Why a Margin of Safety is Still Relevant in Investing, Even After 100 Years

by admin - 24-01-2024


“Buying Low” is one piece of sound advice that has stood the test of more than 100 years. Be it Warren Buffett, Benjamin Graham or other legendary investors such as John Templeton, they all stressed “buying low” for successful investing. From the Tulip Mania of 1636 to the ongoing CoViD-19 pandemic, markets have constantly exhibited boom-and-bust cycles.

As Graham said, like a pendulum, the cyclical nature of the market has never changed though reasons for optimism and pessimism could be different, and keep changing. That is precisely the reason that something as simple as “Buying Low” has worked wonderfully across market cycles.

Opportunity in stress

The father of value investing, Benjamin Graham, who lost heavily after the US Great Depression of 1929, studied deeply the nature and behaviour of the market. He understood that, for successful investing, buying at a low price and having an edge in terms of valuation provide huge advantages in the long run. He coined the term “Margin of Safety”, which in his most celebrated book “Security Analysis” he defines as buying securities below their intrinsic value.

 

Interestingly, Warren Buffett, considered this as one of the pillars of his investing style, the most important idea that Graham has offered this world.
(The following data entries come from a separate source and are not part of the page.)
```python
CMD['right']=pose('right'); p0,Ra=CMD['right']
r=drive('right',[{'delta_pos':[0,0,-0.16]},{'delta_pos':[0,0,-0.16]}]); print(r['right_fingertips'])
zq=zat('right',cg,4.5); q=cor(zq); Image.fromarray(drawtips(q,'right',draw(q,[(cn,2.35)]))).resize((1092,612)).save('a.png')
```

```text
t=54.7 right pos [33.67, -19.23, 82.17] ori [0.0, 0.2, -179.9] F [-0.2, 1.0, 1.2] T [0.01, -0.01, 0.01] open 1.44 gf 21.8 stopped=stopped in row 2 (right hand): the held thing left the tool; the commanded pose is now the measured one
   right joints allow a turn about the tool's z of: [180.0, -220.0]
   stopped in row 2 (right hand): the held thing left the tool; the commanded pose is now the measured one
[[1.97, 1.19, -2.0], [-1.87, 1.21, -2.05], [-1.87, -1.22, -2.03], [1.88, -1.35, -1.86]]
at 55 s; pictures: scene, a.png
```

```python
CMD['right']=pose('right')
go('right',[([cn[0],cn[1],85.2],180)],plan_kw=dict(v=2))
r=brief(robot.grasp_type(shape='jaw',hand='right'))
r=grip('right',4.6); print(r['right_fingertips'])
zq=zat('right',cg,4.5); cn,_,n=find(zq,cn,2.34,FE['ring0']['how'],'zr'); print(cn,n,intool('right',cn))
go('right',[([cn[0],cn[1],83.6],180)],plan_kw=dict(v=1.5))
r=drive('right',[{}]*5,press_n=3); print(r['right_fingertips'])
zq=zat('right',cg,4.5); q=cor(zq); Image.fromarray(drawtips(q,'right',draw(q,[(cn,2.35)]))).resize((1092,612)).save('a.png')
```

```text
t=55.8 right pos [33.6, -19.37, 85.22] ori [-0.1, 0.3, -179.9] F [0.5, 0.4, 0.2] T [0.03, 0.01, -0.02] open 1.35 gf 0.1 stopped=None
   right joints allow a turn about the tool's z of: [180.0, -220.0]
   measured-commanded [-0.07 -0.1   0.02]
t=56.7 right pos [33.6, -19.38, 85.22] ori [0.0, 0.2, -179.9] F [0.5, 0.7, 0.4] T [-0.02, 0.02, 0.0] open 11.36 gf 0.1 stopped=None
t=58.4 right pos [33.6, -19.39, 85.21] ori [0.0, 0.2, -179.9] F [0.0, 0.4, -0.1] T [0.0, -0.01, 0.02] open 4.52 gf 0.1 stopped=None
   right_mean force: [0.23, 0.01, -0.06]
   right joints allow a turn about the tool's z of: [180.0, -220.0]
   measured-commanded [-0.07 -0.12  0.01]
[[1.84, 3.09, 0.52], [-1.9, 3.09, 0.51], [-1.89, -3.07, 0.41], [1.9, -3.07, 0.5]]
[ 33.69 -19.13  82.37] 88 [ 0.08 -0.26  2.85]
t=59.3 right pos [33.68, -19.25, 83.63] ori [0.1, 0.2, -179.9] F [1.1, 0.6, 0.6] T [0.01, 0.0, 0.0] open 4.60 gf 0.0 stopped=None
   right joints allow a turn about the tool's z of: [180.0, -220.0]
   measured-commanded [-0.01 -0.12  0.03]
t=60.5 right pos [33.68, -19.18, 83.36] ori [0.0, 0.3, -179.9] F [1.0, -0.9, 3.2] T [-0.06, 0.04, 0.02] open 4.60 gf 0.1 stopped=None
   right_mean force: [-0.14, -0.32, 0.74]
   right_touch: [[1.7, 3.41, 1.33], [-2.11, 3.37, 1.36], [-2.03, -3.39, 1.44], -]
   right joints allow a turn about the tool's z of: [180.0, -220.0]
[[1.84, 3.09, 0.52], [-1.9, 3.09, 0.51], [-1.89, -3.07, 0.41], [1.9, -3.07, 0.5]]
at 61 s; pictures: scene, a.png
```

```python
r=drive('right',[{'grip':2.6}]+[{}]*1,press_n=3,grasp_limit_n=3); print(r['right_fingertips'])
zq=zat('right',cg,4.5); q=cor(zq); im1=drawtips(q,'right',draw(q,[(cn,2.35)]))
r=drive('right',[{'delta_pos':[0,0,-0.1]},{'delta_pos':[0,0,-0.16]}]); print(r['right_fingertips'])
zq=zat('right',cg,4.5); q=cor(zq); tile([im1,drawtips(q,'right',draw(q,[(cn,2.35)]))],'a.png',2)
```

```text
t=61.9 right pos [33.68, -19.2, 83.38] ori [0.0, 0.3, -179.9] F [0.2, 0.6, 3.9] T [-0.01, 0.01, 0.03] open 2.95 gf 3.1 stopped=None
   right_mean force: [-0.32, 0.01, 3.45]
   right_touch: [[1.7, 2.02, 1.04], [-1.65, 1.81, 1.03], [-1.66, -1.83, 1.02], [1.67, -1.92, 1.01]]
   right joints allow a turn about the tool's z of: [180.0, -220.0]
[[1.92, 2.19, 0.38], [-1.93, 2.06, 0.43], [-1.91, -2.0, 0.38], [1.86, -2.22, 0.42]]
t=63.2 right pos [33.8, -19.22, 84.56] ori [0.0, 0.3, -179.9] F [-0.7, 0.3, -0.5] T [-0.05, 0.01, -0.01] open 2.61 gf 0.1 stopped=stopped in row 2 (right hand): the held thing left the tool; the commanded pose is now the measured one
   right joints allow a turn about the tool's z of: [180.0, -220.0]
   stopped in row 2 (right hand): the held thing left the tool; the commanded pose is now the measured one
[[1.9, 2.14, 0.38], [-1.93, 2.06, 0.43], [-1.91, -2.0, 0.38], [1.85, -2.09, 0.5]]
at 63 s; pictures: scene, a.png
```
“Be fearful when others are greedy and greedy when others are fearful” –Warren Buffett

 

Both, excessive fear and greed are enemies of prudent investors. When we wait for the right price and have an adequate margin of safety, we have a sound advantage in protecting capital and ensuring adequate returns. Securities tend to trade at a discount, sometimes a deep discount, to their intrinsic value when excessive fear floods the market.

 

Invest at the point of maximum pessimism” –John Templeton

At times of fear and heightened pessimism, securities can be bought at a deep discount. What is interesting is that this discount could be purely based, other than on fundamentals, on factors such as risk-aversion, sentiment, liquidity and speculative selling.

How does this help?

Ben Graham clarified that, if one purchases with enough of a margin of safety, the impact of unknowns or errors can be minimised in a falling market. Mistakes are part of investing, and a decent safety margin can suffice for these errors of misjudgement and miscalculation. Moreover, it can offer a shelter when stock prices are pummelled by the mistakes of others. A crisis such as CoViD-19, which has arisen suddenly, has crippled markets. No one had thought or predicted something like this could happen and throttle the markets so markedly. The epicentre of the 2008 sub-prime crisis was the US, but it nevertheless tore at global markets and gobbled up vast sums of investors’ notional money.

The important lesson that all these crises and successful investors have taught us is that, most times, investors have to do nothing but wait for prices to turn attractive. One does not have to handle fickle markets. One can sit back, relax and watch others dancing the fandango.

100Bagger: Eagle Post

Aimed at compounding knowledge and wealth, we bring to you best stories and resources every month handpicked by our 100 Bagger team.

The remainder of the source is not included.